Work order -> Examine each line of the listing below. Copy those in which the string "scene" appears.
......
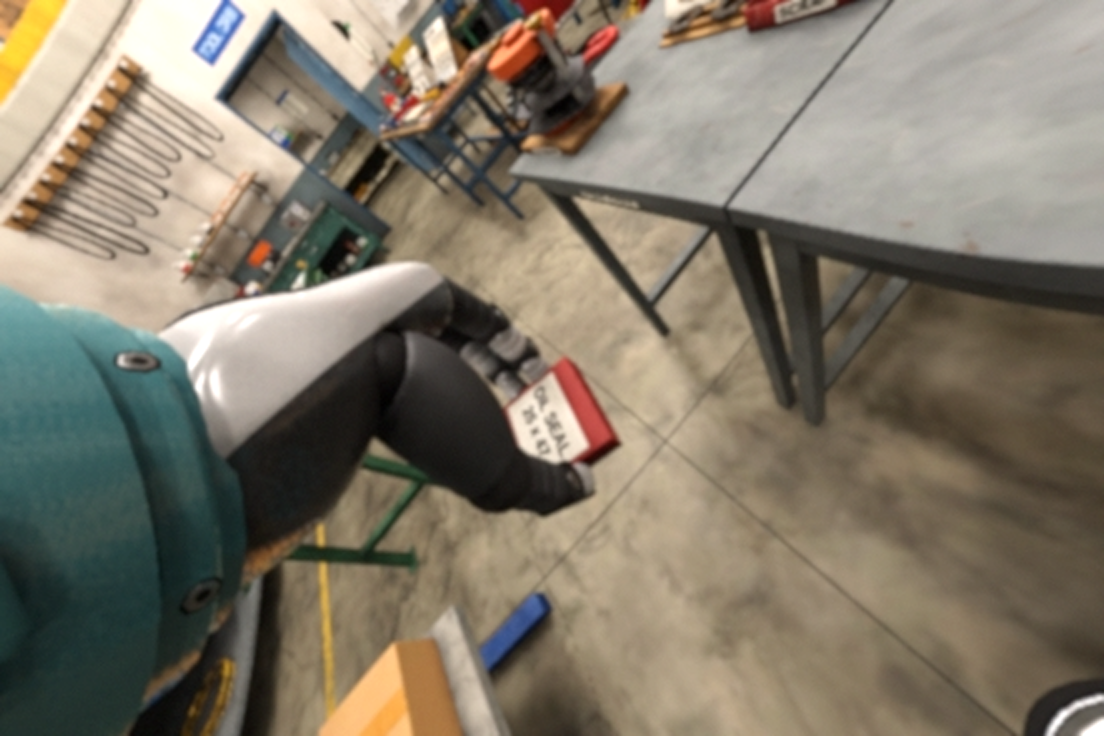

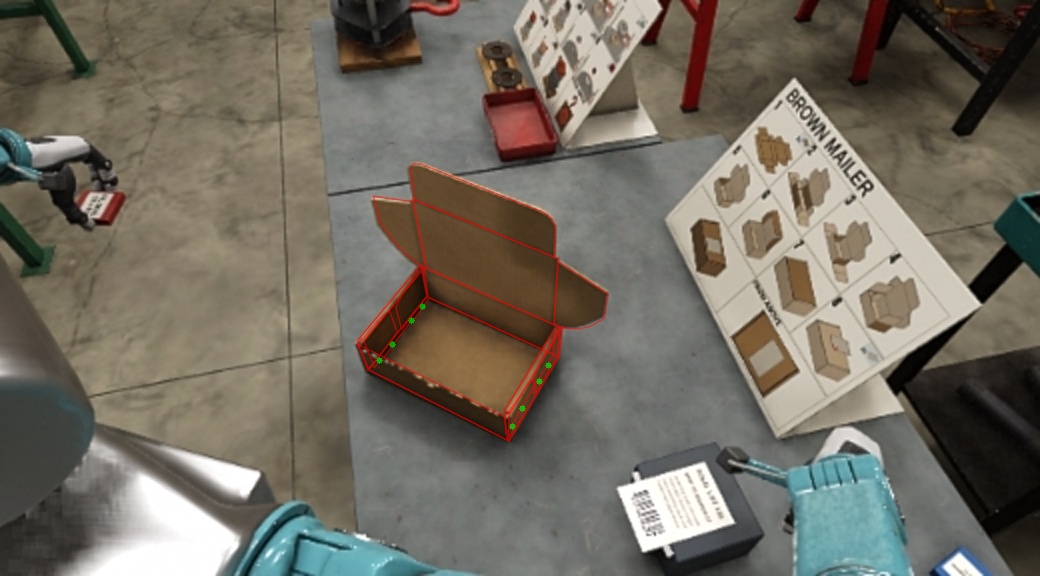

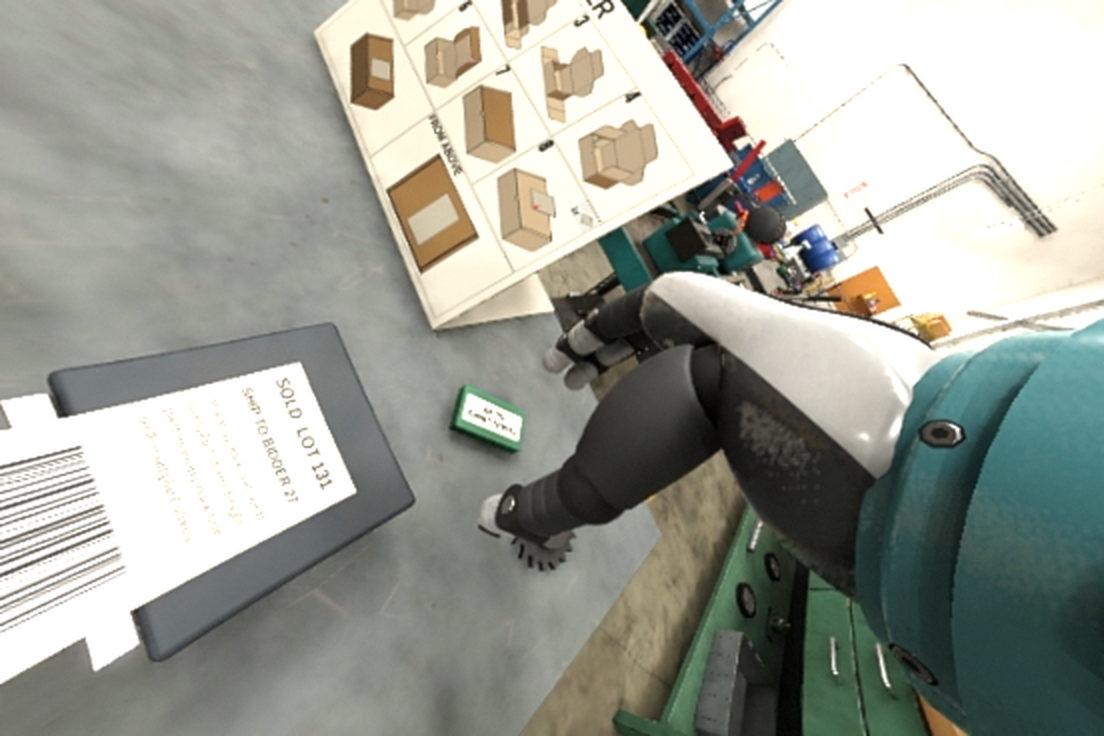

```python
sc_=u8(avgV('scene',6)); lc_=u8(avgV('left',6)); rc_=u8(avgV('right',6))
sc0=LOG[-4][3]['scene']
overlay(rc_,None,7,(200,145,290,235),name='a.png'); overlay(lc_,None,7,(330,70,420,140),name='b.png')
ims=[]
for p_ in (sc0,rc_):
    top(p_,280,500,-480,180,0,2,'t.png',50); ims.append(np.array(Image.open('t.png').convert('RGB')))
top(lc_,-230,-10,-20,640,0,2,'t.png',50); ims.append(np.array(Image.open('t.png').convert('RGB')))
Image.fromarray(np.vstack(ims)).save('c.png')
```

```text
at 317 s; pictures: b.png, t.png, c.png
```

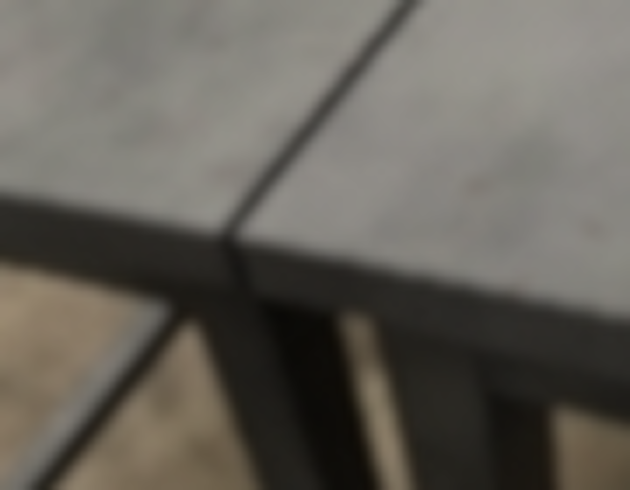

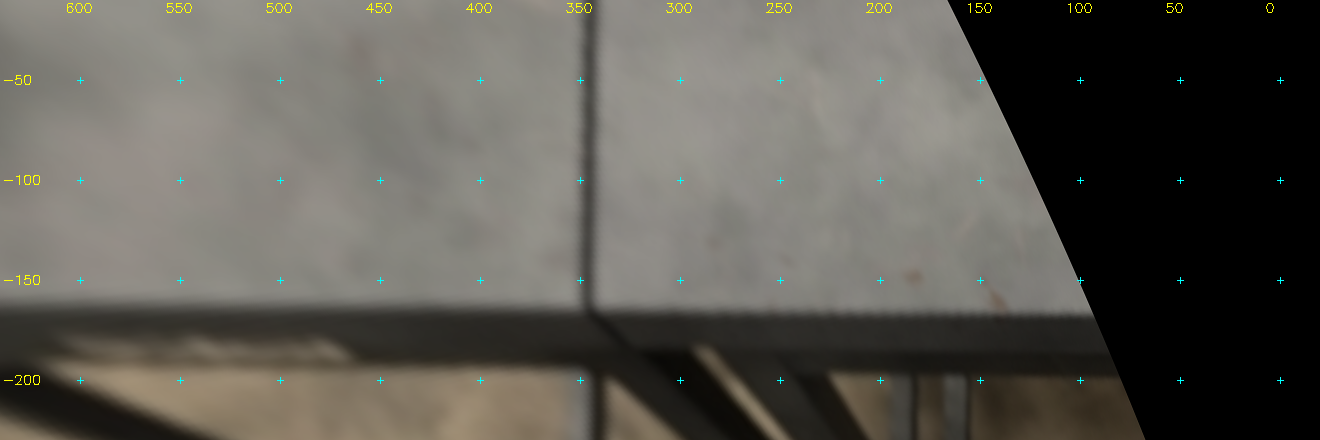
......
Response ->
sc_=u8(avgV('scene',6)); lc_=u8(avgV('left',6)); rc_=u8(avgV('right',6))
sc0=LOG[-4][3]['scene']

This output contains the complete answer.